Dados da Scanntech indicam queda de preços nos suínos, mas altas em aves e peru, movimento que impacta diretamente o consumo nas semanas que antecedem o Natal
A ceia de Natal de 2025 já chega com sinais claros de pressão nos
preços das proteínas, repetindo um movimento observado nos últimos dois anos.
Dados da Scanntech, empresa de inteligência de mercado que monitora o consumo a
partir dos check-outs do varejo alimentar, mostram que os preços das carnes
natalinas seguem em alta nas duas primeiras semanas de dezembro, embora com
comportamentos distintos entre as categorias.
Na primeira semana analisada de dezembro, o faturamento total das
categorias comemorativas recuou 8,2%, resultado da combinação entre queda de
preços (-3,0%) e redução de volume (-5,3%). Apesar do desempenho, o movimento
ainda se mostrava relativamente controlado, sustentado sobretudo pelos suínos,
subcategoria que responde por cerca de 67% do peso do faturamento total e que,
naquele momento, ainda registrava crescimento de volume (+1,6%), mesmo com
recuo nos preços.
Na semana seguinte, os preços em Aves e Peru, ambos com alta de
6,9%, teve impacto direto e imediato sobre o consumo. O volume das aves
natalinas despencou 30,9%, enquanto o peru registrou queda de 27,9%. Mesmo com
preços médios estáveis no agregado das categorias comemorativas na segunda
semana, o volume total caiu 17,8%, levando o faturamento a uma retração
praticamente equivalente (-18,0%).
Em dezembro do ano passado, mais da metade das vendas de carnes
comemorativas ocorreu entre a terceira e a quarta semana do mês, com pico no
período da tarde da véspera de Natal.

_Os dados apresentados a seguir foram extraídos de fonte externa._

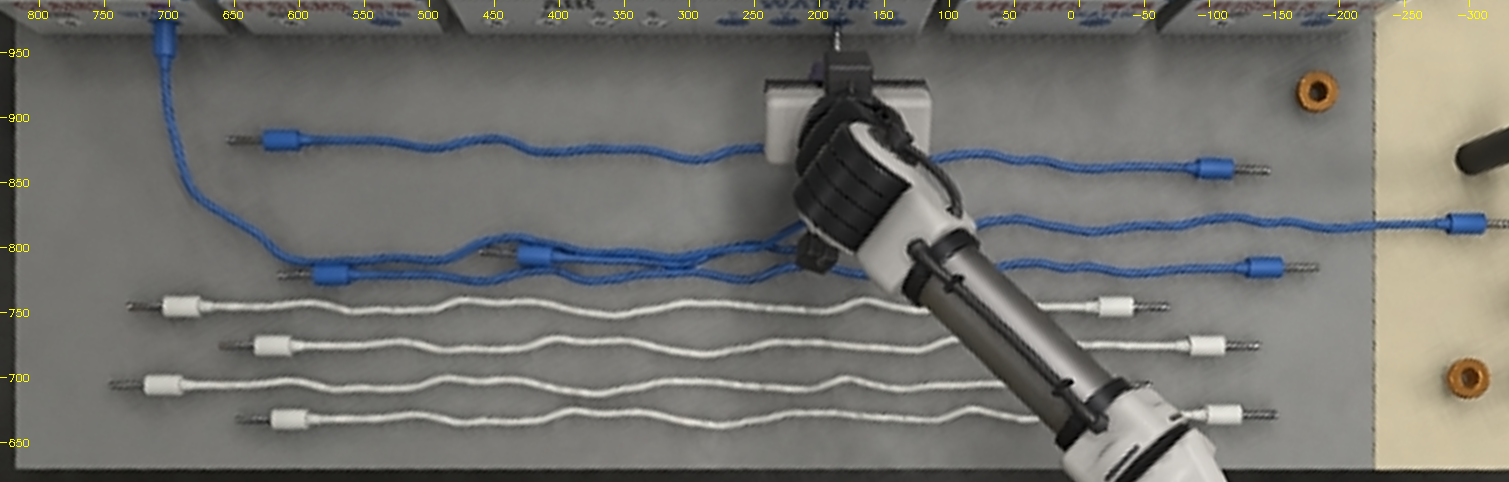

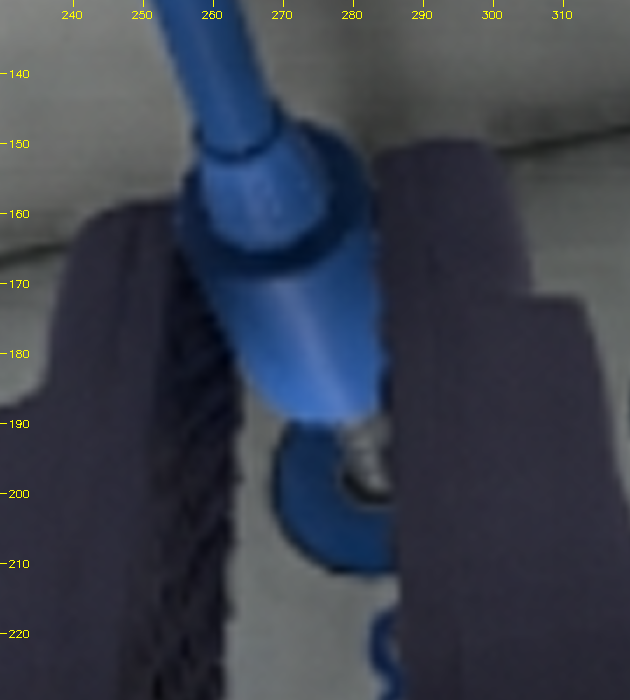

A expectativa é que esse padrão se
mantenha em 2025, aponta Matheus Tavares, Gerente de Inteligência de Mercado da
Scanntech: “o consumidor é mais estratégico: espera o momento certo para fazer
as compras, compara canais e ajusta o mix da ceia”.
O que mudou em relação a 2024 e 2023
O comportamento observado para 2025 dialoga com o que já vinha
acontecendo nos últimos Natais. Entre novembro e dezembro de 2024, por exemplo,
as proteínas registraram aumentos de preços de dois dígitos em relação a 2023,
com retração de volume na maior parte das carnes. O frango foi a única proteína
que conseguiu crescer em consumo, consolidando seu papel central na mesa do
brasileiro.
Em dezembro, as aves comemorativas se tornaram as carnes mais
consumidas do Natal, superando pernil e lombo suíno, e concentrando, junto com
o pernil, quase 80% do volume total de carnes comemorativas. O desempenho
contrastou com a carne bovina, que perdeu relevância à medida que os preços
aceleraram.
“Quando o preço sobe demais, o consumidor responde rapidamente. Em
2024 isso ficou claro: as aves ganharam espaço exatamente porque permitiram
manter a tradição da ceia com menor impacto no orçamento”, explica Tavares.
Atacarejo segue como válvula de escape
Outro padrão que tende a se repetir em 2025 é a busca por canais mais baratos. Em 2024, o atacarejo regional foi o único canal a crescer em volume nas carnes comemorativas, justamente por registrar aumentos de preço menores do que os supermercados. A dinâmica foi semelhante para bovinos e suínos, que tiveram quedas menos intensas nesse formato.
Além disso, categorias como peru, lombo e aves apresentaram desempenho acima da média no atacarejo, enquanto o pernil concentrou os maiores reajustes de preço em todos os canais, com impacto mais forte nas regiões Norte e Nordeste.